Ilustrasi/Business Standard
Peningkatan kerjasama China dan Rusia di wilayah bersalju Arktik dinilai mampu mengancam stabilitas kawasan.
Hal itu disampaikan Departemen Pertahanan dalam laporannya, seperti dikutip dari Reuters pada Selasa (23/7).
Disebutkan bahwa Rusia telah membuka kembali ratusan situs militer era Soviet di Arktik. Sementara China mempunyai ambisi yakni membangun "Jalur Sutra Kutub" di sana.
Kedua negara itu diduga telah bekerjasama untuk mengincar sumber daya mineral dan rute pelayaran baru seiring dengan menyusutnya lapisan es akibat perubahan iklim.

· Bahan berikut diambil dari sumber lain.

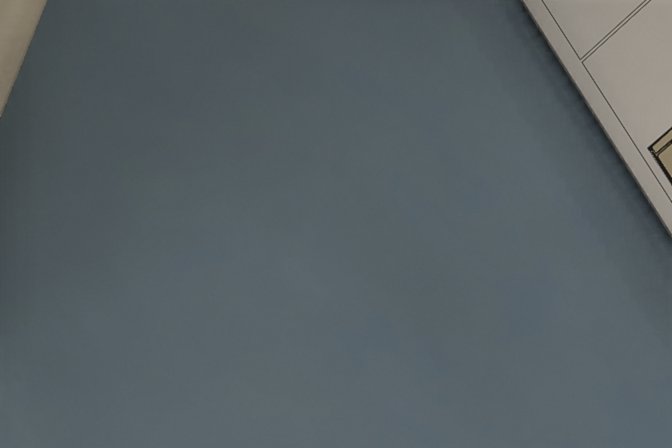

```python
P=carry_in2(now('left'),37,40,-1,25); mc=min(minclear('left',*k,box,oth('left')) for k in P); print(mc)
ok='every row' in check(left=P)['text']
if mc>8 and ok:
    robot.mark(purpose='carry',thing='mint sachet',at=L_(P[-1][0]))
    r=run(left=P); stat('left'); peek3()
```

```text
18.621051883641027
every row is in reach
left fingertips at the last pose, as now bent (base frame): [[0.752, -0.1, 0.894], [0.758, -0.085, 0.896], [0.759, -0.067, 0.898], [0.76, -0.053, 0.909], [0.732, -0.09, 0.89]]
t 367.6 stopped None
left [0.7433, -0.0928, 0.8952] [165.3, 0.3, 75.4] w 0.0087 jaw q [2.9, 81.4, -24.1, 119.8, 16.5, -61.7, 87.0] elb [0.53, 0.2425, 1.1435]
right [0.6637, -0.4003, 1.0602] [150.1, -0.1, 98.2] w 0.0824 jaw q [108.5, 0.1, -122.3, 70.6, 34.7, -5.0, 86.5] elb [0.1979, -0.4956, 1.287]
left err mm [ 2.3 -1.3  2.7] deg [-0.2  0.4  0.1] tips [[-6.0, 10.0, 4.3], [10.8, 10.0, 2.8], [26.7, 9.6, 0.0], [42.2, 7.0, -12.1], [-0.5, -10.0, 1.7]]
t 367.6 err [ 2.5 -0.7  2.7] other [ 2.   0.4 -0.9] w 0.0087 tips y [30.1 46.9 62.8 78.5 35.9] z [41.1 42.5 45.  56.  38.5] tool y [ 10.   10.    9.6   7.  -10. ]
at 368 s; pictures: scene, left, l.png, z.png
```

"Meskipun ada perselisihan di antara China dan Rusia, tetapi keberpihakan mereka yang semakin besar di kawasan ini menimbulkan kekhawatiran, dan (Departemen Pertahanan) terus memantau kerja sama ini," bunyi laporan tersebut.
Rusia mengembangkan rute pelayaran Arktik agar bisa mengirimkan lebih banyak minyak dan gas ke China di tengah sanksi Barat.
Sementara China mencari rute pelayaran alternatif untuk mengurangi ketergantungannya pada Selat Malaka.
Juru bicara Kementerian Luar Negeri China, Mao Ning menegaskan bahwa aktivitas mereka di Arktik bukan sebuah ancaman. Beijing hanya berusaha memperkuat kerjasama dan menjaga stabilitas perdamaian.
"China berpartisipasi dalam urusan Arktik sejalan dengan prinsip dasar menghormati kerja sama yang saling menguntungkan dan pembangunan berkelanjutan, serta memperkuat kerja sama dengan pihak lain untuk menegakkan perdamaian dan stabilitas,” tegasnya.
Tidak tinggal diam, AS, Kanada, dan Finlandia akan membentuk konsorsium untuk membangun kapal pemecah es yang nantinya digunakan untuk melawan ancaman Rusia dan China di kawasan kutub.